С сомнением в глазах дядька втянулся обратно в толпу. Та глухо шевелилась, точно растревоженное осиное гнездо. Под замотанными в сальные тряпки головами — Митька это чувствовал — копошились мысли, отчего крестьяне испытывали неловкость.
— А что нужно сделать, чтобы спастись? — отчаянно труся, выкрикнул какой-то лопоухий юноша.
— Принять Единого сердцем, — охотно ответил проповедник, — узнать его Слово и пройти путем Водного Просвещения. Влиться в сообщество любящих Господа, совершенствуясь в познании и милосердии. Укротить в себе темное дыхание, как то: зависть, злобу, стяжательность…

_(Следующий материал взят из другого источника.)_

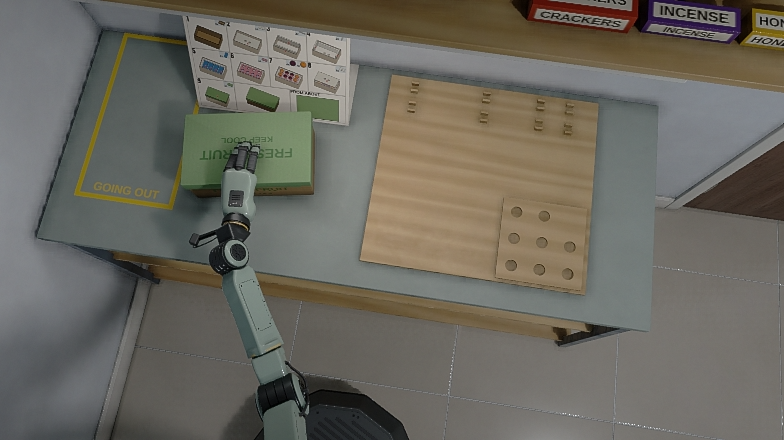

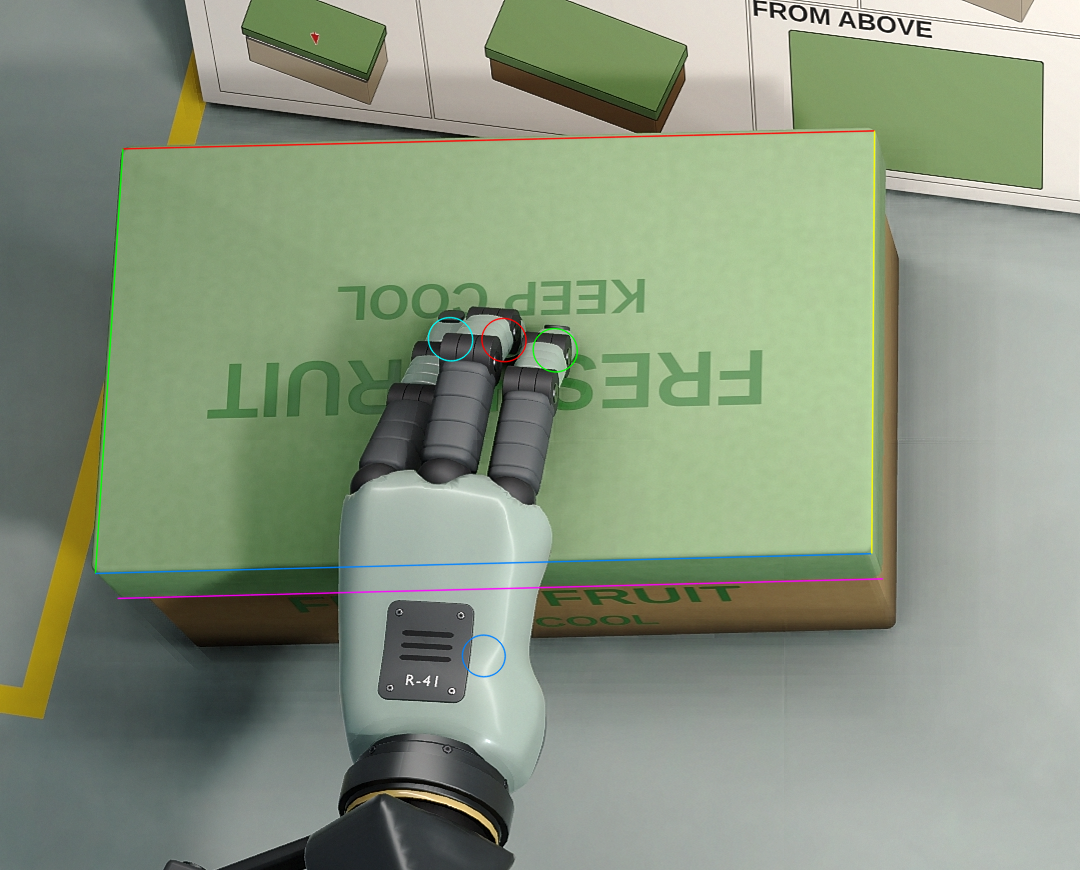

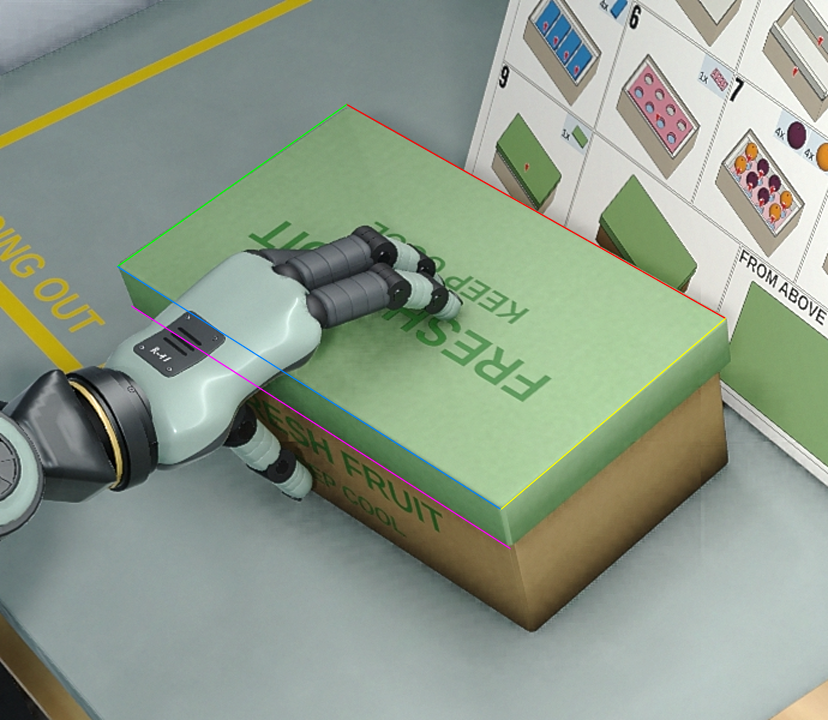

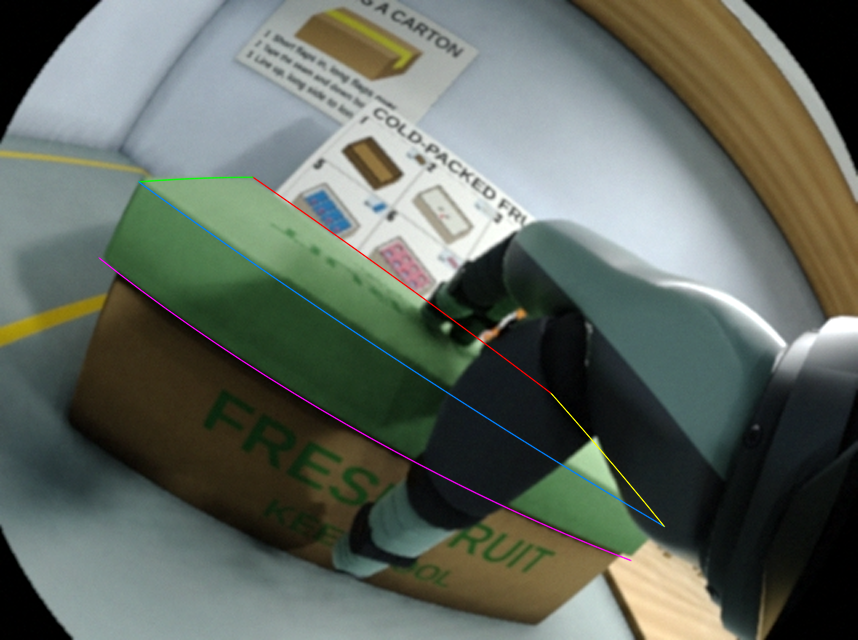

Он, чувствовалось, готов был говорить еще долго — но не дали. Расталкивая толпу, на площадь, шумно отдуваясь, вышел — нет, скорее выбежал — староста, за которым, сжимая копья, спешили двое деловитых стражников.
— Вы что? — неожиданно тонким голосом возопил староста. — Вы кого, бараны, слушаете? Это же злохульный единянин, отвергающийся богов и всякого порядка! Не слушать таких надлежит, а рвать в клочья!

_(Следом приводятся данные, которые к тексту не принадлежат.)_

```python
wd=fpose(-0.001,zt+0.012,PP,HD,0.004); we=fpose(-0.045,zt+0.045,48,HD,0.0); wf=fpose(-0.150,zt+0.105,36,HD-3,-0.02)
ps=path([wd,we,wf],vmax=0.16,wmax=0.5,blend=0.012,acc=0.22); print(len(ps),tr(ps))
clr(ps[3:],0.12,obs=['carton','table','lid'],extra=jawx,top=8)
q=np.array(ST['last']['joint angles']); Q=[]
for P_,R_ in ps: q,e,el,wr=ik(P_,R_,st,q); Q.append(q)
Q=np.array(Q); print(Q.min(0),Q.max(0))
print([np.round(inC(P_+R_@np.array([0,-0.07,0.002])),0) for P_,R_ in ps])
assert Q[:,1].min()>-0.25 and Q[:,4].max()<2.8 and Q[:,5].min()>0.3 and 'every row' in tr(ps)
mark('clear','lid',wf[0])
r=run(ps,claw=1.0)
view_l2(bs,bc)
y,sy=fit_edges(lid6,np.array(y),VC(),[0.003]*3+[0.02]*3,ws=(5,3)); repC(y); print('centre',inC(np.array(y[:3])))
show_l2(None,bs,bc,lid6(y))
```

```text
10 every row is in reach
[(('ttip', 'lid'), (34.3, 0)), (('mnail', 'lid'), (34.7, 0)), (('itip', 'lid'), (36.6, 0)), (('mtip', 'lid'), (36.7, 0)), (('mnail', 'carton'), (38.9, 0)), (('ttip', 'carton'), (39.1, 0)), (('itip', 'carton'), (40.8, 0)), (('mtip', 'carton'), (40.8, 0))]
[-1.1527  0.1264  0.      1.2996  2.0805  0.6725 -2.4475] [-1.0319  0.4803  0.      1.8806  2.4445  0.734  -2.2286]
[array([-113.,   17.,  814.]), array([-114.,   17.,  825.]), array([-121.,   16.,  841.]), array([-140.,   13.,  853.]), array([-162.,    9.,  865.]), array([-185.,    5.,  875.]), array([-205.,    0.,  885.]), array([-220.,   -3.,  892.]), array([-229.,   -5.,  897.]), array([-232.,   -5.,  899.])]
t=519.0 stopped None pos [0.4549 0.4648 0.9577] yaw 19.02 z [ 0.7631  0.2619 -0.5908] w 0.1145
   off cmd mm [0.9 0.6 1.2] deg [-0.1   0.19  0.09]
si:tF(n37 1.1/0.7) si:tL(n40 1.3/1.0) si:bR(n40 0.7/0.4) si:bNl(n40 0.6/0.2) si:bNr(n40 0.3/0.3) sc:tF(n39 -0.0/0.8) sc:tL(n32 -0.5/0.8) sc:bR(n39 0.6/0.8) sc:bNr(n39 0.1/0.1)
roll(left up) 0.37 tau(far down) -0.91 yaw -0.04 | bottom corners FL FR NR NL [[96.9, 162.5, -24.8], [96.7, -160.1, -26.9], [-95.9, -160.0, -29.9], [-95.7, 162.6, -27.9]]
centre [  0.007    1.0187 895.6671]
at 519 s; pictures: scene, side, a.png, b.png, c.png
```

Толпа испуганно подалась, забурлила, разделяясь на мелкие лужицы, ручейки, еще немного — и вот уже нет никакой толпы, еще недавно плотно обступавшей проповедника. Есть лишь жмущиеся, сопящие мужики, всем видом своим показывающие — мы ничего, мы тут просто погулять вышли.

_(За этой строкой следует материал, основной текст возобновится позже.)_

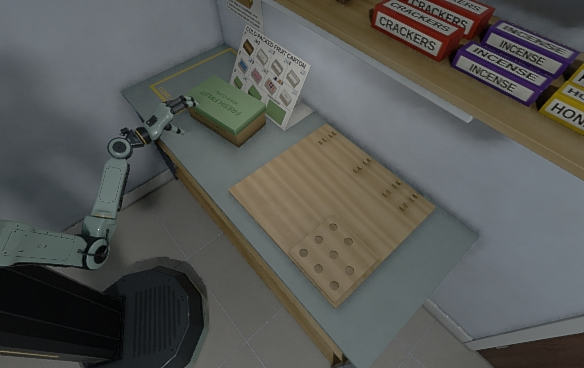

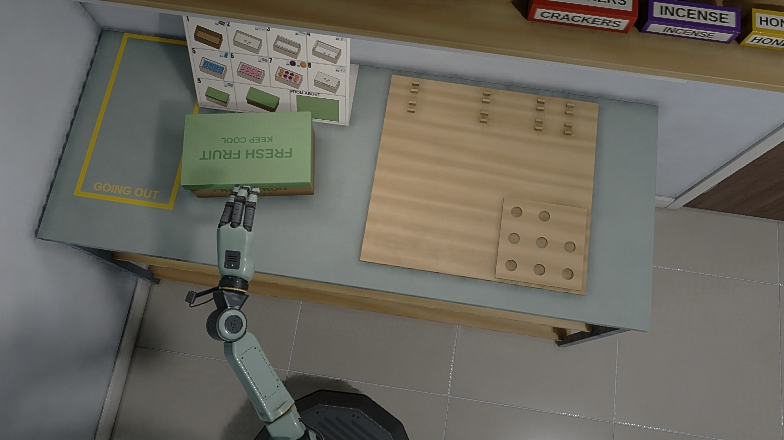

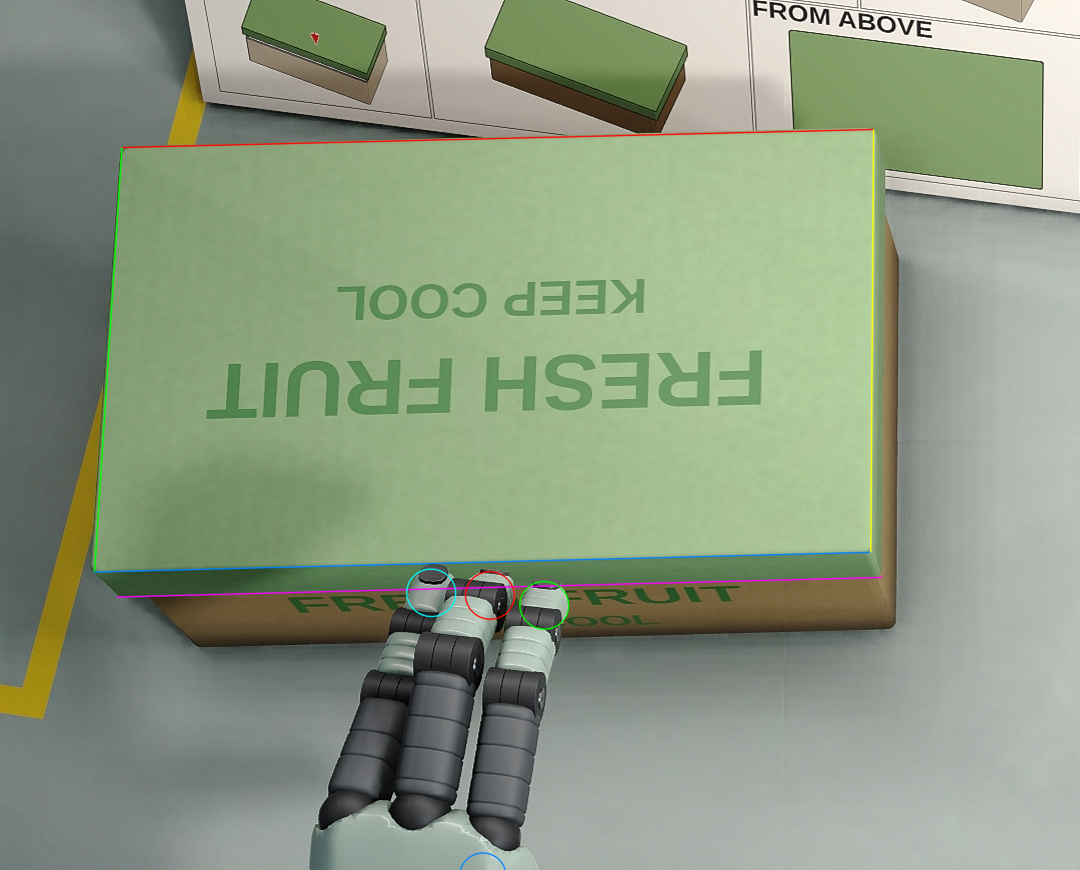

— Имею государево предписание, — староста обмахнулся плотным светло-серым свитком, — задерживать единянских смутьянов и, спешное расследование произведя, карать оных лютой смертию.
Крестьяне шумно вздохнули, самые робкие попятились. Может, еще недавно кто-то и внимал с надеждой словам о спасении, но сейчас все понимали — спасаться в первую очередь следует от подозрений в сочувствии мятежнику.
— Селян же, благосклонно преступным речам внимавших и в зловерие уклонившихся, надлежит изрядно сечь плетьми, а буде вновь окажутся в том же замечены, урезать им языки и ссылать в южные каменоломни, на вечную работу. Ну, кто тут благосклонно внимал?
Послышалось сопение. Все точно по команде потупили глаза, потом вдруг сухонький старичок, выступив вперед на шаг, ткнул пальцем в давешнего лопоухого парнишку.
— Вона, Имниу, Сайли-Венгу, значит, сынок, интересовался.
— Да не интересовался я! — сейчас же пустил петуха юноша. — Я же просто так спросил, для смеху!
— Вот чтобы глупого смеху поменьше было, получишь пятьдесят плетей, — пожевав губами, вынес решение староста. — Вечерком ко мне в управу явишься.
Всхлипывая, парнишка отступил прочь. Митька проводил его сочувственным взглядом — не фига себе, пятьдесят плетей… — Сейчас же главным заняться время, — продолжал староста. Уловив его молчаливый приказ, стражники двумя черными молниями метнулись к единянину, крепко ухватили за локти. Тот, впрочем, и не думал сопротивляться. С молчаливой улыбкой смотрел в лицо старосте, нисколько не проявляя робости.
— Ты, пес зловонный, — направив ему в грудь толстый как сарделька палец, изрек староста, — признаешь ли, что гнусное единянское учение тут только что сеял?
— Признаю, — спокойно ответил единянин. — Только учение сие не гнусное, а единственно спасительное.
— Незачем мне с тобой, мерзким, в споры пускаться, — на миг запнувшись, парировал староста. — Я человек государственный, на службе, исполняю, значит, предписания. Ты мне вон чего скажи — от пакости единянской отречься не желаешь ли? Высоким Господам поклонишься, жертовку принесешь… Тогда отпустим. Плетьми, конечно, чуток накажем для порядку, но отпустим. И грамоту дадим, что от зловерия отрекся и богам да государю верен. Сей грамотой тебе все прошлые вины простятся. Ну?
— Жаль мне тебя, легкомысленный человек, — рассмеялся единянин. — Ты думаешь, можно отвергнуть солнце ради тускло горящей лучины? Кому открылась Истина, тот в ней и пребывает, и не отринется страха ради. Как я назову черное белым, а сладкое горьким? Для чего? — Казним же! — терпеливо, точно непонятливому ребенку, объяснил староста. — Смертью казним, и лютой.